Nepal is part of the C-SEA (Central & Southeast Asia) Area.

Scripture Availability

The translation of the Bible into Nepali was completed in 1915. Besides Nepali, the New Testament is now available in 6 languages, and the New Testament is available in 11 more. Christian literature can now be freely printed and distributed without censorship. Christian broadcasts are little known, but the JESUS film is being widely used.

History of Christianity

Churches indigenous to India worked in Nepal prior to any mission endeavors from Europe. Baptist missionary William Carey produced the Nepali New Testament in 1821. The Church of Scotland established a strong base among the Nepalis and Lepchas at Darjeeling in 1835. Over the next century, Darjeeling played a vital role in facilitating the birth and growth of the church in Nepal, Bhutan, and Assam. The first recorded Nepalis who began to follow Christ were some Kathmandu merchants in Lhasa, Tibet.

When Gurkhas, world-renowned Nepali soldiers, served in the British army in Malaysia, Singapore, and elsewhere, many became Christians, and on their return to Nepal, moved back to remote areas. The church owes much of its origin to a Nepalese army officer, Prem Pradhan, who converted to Christianity in India and returned to Nepal in 1959. His evangelistic activity led to conversions and eight baptisms. Because this was illegal, both he and the converts were imprisoned for nearly five years. More conversions took place through Pradhan while he was in prison, and he continued to share the love and forgiveness of Jesus after his release.

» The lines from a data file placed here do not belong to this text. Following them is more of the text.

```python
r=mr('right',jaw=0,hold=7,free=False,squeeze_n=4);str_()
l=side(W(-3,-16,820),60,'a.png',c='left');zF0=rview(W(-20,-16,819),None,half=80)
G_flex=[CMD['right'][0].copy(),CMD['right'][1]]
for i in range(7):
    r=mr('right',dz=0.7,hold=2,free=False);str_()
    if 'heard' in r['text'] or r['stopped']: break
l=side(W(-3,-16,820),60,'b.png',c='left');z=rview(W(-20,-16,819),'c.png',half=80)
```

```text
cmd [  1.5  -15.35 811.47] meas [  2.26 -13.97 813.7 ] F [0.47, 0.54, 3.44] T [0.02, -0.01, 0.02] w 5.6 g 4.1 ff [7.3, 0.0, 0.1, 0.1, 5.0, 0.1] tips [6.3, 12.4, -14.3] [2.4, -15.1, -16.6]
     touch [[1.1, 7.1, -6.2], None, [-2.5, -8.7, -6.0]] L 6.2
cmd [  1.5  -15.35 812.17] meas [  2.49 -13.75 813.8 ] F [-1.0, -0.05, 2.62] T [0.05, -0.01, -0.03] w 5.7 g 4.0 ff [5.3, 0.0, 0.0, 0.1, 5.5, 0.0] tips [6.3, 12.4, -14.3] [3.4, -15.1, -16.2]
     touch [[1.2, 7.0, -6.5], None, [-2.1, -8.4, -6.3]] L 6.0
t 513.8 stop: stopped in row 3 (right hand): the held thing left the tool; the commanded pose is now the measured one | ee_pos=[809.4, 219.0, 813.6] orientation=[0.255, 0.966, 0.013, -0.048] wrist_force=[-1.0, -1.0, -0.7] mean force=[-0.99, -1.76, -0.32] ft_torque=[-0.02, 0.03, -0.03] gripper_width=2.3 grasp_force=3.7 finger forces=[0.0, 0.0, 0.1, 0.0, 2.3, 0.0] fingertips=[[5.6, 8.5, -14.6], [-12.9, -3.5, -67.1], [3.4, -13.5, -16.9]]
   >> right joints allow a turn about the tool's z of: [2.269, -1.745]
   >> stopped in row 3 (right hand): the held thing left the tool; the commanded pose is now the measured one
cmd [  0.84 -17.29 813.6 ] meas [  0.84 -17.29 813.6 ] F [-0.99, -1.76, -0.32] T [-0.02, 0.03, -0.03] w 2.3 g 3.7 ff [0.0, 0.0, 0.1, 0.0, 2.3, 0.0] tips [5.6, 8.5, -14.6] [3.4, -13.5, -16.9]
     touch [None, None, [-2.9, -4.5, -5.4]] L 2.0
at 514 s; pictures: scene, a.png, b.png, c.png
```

Nepal is part of the Roman Catholic diocese of Patna in India. There were no Catholic parish priests or sisters, but 15 American Jesuit priests came in 1951 at the government's invitation to open a school.

Prior to 1990, believers were routinely imprisoned for having converted or for evangelizing. Official persecution ended with the change in government, but pressure and restrictions continue in many areas, especially where the church is enjoying rapid growth. Churches are increasingly responding to our Lord's commission and taking the Gospel to unreached groups. It is still illegal to proselytize, and in some areas churches also face persecution from the Maoists.

Freedom has opened the doors to a variety of sects and denominations, and Christian literature can now be freely printed and distributed without censorship. Christian broadcasts are little known, but the JESUS film is being widely used.